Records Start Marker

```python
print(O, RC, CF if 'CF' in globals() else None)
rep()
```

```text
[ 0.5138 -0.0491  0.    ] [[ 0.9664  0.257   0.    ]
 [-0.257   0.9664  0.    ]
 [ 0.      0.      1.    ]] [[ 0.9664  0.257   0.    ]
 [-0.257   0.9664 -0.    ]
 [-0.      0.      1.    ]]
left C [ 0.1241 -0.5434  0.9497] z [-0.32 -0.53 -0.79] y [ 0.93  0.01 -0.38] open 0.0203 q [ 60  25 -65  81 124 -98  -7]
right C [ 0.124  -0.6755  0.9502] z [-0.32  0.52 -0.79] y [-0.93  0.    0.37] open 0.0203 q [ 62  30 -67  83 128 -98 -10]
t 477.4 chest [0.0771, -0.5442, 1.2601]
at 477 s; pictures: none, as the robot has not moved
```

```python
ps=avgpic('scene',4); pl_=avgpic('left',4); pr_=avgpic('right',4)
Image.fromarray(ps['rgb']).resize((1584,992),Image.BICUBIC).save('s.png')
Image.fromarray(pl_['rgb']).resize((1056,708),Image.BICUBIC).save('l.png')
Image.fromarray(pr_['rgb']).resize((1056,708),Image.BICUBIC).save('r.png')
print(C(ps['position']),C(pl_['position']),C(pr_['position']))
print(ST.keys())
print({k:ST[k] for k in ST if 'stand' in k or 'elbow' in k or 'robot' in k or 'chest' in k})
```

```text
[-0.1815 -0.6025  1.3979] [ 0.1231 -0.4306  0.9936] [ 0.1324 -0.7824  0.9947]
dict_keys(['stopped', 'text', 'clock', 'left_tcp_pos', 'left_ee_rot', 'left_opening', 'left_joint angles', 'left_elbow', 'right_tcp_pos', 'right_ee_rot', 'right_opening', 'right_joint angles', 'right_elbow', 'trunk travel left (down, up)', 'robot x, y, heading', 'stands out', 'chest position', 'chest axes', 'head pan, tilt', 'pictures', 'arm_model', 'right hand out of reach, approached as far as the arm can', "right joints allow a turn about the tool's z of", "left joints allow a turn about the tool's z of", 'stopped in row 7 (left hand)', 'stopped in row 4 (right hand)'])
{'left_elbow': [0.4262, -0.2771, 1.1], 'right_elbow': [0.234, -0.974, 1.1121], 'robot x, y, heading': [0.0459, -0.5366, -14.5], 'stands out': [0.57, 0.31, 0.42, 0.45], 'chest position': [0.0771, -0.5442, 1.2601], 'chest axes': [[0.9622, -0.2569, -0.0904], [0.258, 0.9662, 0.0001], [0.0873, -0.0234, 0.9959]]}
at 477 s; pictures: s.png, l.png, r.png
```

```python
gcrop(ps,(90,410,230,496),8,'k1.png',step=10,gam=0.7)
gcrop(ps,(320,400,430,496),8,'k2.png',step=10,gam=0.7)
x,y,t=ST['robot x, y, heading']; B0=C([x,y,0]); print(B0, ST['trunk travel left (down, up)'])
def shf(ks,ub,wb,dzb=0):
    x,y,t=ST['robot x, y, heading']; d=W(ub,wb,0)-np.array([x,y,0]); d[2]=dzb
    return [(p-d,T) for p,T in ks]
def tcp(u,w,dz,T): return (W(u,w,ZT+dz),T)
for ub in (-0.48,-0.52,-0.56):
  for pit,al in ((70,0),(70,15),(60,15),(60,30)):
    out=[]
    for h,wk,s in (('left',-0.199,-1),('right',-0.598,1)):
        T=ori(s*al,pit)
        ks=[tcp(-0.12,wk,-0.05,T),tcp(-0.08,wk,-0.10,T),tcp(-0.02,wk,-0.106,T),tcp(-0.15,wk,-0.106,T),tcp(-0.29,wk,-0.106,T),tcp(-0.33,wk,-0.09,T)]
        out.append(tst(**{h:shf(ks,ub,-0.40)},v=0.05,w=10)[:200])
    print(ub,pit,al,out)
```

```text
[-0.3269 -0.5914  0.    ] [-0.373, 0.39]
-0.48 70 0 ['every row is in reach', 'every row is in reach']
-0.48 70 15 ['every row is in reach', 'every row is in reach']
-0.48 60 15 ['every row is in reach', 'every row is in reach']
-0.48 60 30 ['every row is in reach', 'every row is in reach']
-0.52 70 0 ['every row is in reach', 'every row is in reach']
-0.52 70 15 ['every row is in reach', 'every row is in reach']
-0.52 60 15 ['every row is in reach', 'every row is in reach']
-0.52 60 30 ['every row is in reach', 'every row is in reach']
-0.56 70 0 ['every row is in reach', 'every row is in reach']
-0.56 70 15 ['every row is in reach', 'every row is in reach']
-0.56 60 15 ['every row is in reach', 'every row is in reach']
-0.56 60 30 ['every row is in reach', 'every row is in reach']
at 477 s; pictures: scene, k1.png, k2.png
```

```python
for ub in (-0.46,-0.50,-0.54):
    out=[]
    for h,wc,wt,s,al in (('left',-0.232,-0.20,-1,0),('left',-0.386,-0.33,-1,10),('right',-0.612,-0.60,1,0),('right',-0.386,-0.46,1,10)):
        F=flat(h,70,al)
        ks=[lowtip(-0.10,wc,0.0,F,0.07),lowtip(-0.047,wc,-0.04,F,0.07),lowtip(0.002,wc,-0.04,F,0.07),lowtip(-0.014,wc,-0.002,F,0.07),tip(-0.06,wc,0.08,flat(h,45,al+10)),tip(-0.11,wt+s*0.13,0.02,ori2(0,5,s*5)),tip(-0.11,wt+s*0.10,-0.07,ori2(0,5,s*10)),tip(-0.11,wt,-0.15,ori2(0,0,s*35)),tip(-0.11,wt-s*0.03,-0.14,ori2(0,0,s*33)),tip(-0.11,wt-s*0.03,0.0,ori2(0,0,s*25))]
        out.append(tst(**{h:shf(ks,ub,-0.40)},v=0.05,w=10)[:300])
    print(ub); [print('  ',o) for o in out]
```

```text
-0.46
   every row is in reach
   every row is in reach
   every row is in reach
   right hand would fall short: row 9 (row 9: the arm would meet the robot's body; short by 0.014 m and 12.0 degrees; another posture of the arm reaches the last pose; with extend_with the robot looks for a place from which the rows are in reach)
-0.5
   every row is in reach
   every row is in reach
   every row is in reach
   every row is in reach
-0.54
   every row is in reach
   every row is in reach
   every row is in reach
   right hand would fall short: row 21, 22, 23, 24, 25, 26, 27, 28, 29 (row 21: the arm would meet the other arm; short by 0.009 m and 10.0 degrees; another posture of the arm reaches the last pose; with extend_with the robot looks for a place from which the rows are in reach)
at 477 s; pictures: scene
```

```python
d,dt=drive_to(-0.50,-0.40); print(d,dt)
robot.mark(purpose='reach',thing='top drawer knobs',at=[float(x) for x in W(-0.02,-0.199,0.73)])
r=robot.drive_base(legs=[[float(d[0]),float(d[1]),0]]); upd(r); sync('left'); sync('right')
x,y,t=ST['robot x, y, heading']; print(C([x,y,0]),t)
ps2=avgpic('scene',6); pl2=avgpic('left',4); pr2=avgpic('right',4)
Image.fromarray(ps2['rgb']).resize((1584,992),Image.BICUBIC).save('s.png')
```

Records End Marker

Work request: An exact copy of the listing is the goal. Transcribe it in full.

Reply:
```python
print(O, RC, CF if 'CF' in globals() else None)
rep()
```

```text
[ 0.5138 -0.0491  0.    ] [[ 0.9664  0.257   0.    ]
 [-0.257   0.9664  0.    ]
 [ 0.      0.      1.    ]] [[ 0.9664  0.257   0.    ]
 [-0.257   0.9664 -0.    ]
 [-0.      0.      1.    ]]
left C [ 0.1241 -0.5434  0.9497] z [-0.32 -0.53 -0.79] y [ 0.93  0.01 -0.38] open 0.0203 q [ 60  25 -65  81 124 -98  -7]
right C [ 0.124  -0.6755  0.9502] z [-0.32  0.52 -0.79] y [-0.93  0.    0.37] open 0.0203 q [ 62  30 -67  83 128 -98 -10]
t 477.4 chest [0.0771, -0.5442, 1.2601]
at 477 s; pictures: none, as the robot has not moved
```

```python
ps=avgpic('scene',4); pl_=avgpic('left',4); pr_=avgpic('right',4)
Image.fromarray(ps['rgb']).resize((1584,992),Image.BICUBIC).save('s.png')
Image.fromarray(pl_['rgb']).resize((1056,708),Image.BICUBIC).save('l.png')
Image.fromarray(pr_['rgb']).resize((1056,708),Image.BICUBIC).save('r.png')
print(C(ps['position']),C(pl_['position']),C(pr_['position']))
print(ST.keys())
print({k:ST[k] for k in ST if 'stand' in k or 'elbow' in k or 'robot' in k or 'chest' in k})
```

```text
[-0.1815 -0.6025  1.3979] [ 0.1231 -0.4306  0.9936] [ 0.1324 -0.7824  0.9947]
dict_keys(['stopped', 'text', 'clock', 'left_tcp_pos', 'left_ee_rot', 'left_opening', 'left_joint angles', 'left_elbow', 'right_tcp_pos', 'right_ee_rot', 'right_opening', 'right_joint angles', 'right_elbow', 'trunk travel left (down, up)', 'robot x, y, heading', 'stands out', 'chest position', 'chest axes', 'head pan, tilt', 'pictures', 'arm_model', 'right hand out of reach, approached as far as the arm can', "right joints allow a turn about the tool's z of", "left joints allow a turn about the tool's z of", 'stopped in row 7 (left hand)', 'stopped in row 4 (right hand)'])
{'left_elbow': [0.4262, -0.2771, 1.1], 'right_elbow': [0.234, -0.974, 1.1121], 'robot x, y, heading': [0.0459, -0.5366, -14.5], 'stands out': [0.57, 0.31, 0.42, 0.45], 'chest position': [0.0771, -0.5442, 1.2601], 'chest axes': [[0.9622, -0.2569, -0.0904], [0.258, 0.9662, 0.0001], [0.0873, -0.0234, 0.9959]]}
at 477 s; pictures: s.png, l.png, r.png
```

```python
gcrop(ps,(90,410,230,496),8,'k1.png',step=10,gam=0.7)
gcrop(ps,(320,400,430,496),8,'k2.png',step=10,gam=0.7)
x,y,t=ST['robot x, y, heading']; B0=C([x,y,0]); print(B0, ST['trunk travel left (down, up)'])
def shf(ks,ub,wb,dzb=0):
    x,y,t=ST['robot x, y, heading']; d=W(ub,wb,0)-np.array([x,y,0]); d[2]=dzb
    return [(p-d,T) for p,T in ks]
def tcp(u,w,dz,T): return (W(u,w,ZT+dz),T)
for ub in (-0.48,-0.52,-0.56):
  for pit,al in ((70,0),(70,15),(60,15),(60,30)):
    out=[]
    for h,wk,s in (('left',-0.199,-1),('right',-0.598,1)):
        T=ori(s*al,pit)
        ks=[tcp(-0.12,wk,-0.05,T),tcp(-0.08,wk,-0.10,T),tcp(-0.02,wk,-0.106,T),tcp(-0.15,wk,-0.106,T),tcp(-0.29,wk,-0.106,T),tcp(-0.33,wk,-0.09,T)]
        out.append(tst(**{h:shf(ks,ub,-0.40)},v=0.05,w=10)[:200])
    print(ub,pit,al,out)
```

```text
[-0.3269 -0.5914  0.    ] [-0.373, 0.39]
-0.48 70 0 ['every row is in reach', 'every row is in reach']
-0.48 70 15 ['every row is in reach', 'every row is in reach']
-0.48 60 15 ['every row is in reach', 'every row is in reach']
-0.48 60 30 ['every row is in reach', 'every row is in reach']
-0.52 70 0 ['every row is in reach', 'every row is in reach']
-0.52 70 15 ['every row is in reach', 'every row is in reach']
-0.52 60 15 ['every row is in reach', 'every row is in reach']
-0.52 60 30 ['every row is in reach', 'every row is in reach']
-0.56 70 0 ['every row is in reach', 'every row is in reach']
-0.56 70 15 ['every row is in reach', 'every row is in reach']
-0.56 60 15 ['every row is in reach', 'every row is in reach']
-0.56 60 30 ['every row is in reach', 'every row is in reach']
at 477 s; pictures: scene, k1.png, k2.png
```

```python
for ub in (-0.46,-0.50,-0.54):
    out=[]
    for h,wc,wt,s,al in (('left',-0.232,-0.20,-1,0),('left',-0.386,-0.33,-1,10),('right',-0.612,-0.60,1,0),('right',-0.386,-0.46,1,10)):
        F=flat(h,70,al)
        ks=[lowtip(-0.10,wc,0.0,F,0.07),lowtip(-0.047,wc,-0.04,F,0.07),lowtip(0.002,wc,-0.04,F,0.07),lowtip(-0.014,wc,-0.002,F,0.07),tip(-0.06,wc,0.08,flat(h,45,al+10)),tip(-0.11,wt+s*0.13,0.02,ori2(0,5,s*5)),tip(-0.11,wt+s*0.10,-0.07,ori2(0,5,s*10)),tip(-0.11,wt,-0.15,ori2(0,0,s*35)),tip(-0.11,wt-s*0.03,-0.14,ori2(0,0,s*33)),tip(-0.11,wt-s*0.03,0.0,ori2(0,0,s*25))]
        out.append(tst(**{h:shf(ks,ub,-0.40)},v=0.05,w=10)[:300])
    print(ub); [print('  ',o) for o in out]
```

```text
-0.46
   every row is in reach
   every row is in reach
   every row is in reach
   right hand would fall short: row 9 (row 9: the arm would meet the robot's body; short by 0.014 m and 12.0 degrees; another posture of the arm reaches the last pose; with extend_with the robot looks for a place from which the rows are in reach)
-0.5
   every row is in reach
   every row is in reach
   every row is in reach
   every row is in reach
-0.54
   every row is in reach
   every row is in reach
   every row is in reach
   right hand would fall short: row 21, 22, 23, 24, 25, 26, 27, 28, 29 (row 21: the arm would meet the other arm; short by 0.009 m and 10.0 degrees; another posture of the arm reaches the last pose; with extend_with the robot looks for a place from which the rows are in reach)
at 477 s; pictures: scene
```

```python
d,dt=drive_to(-0.50,-0.40); print(d,dt)
robot.mark(purpose='reach',thing='top drawer knobs',at=[float(x) for x in W(-0.02,-0.199,0.73)])
r=robot.drive_base(legs=[[float(d[0]),float(d[1]),0]]); upd(r); sync('left'); sync('right')
x,y,t=ST['robot x, y, heading']; print(C([x,y,0]),t)
ps2=avgpic('scene',6); pl2=avgpic('left',4); pr2=avgpic('right',4)
Image.fromarray(ps2['rgb']).resize((1584,992),Image.BICUBIC).save('s.png')
```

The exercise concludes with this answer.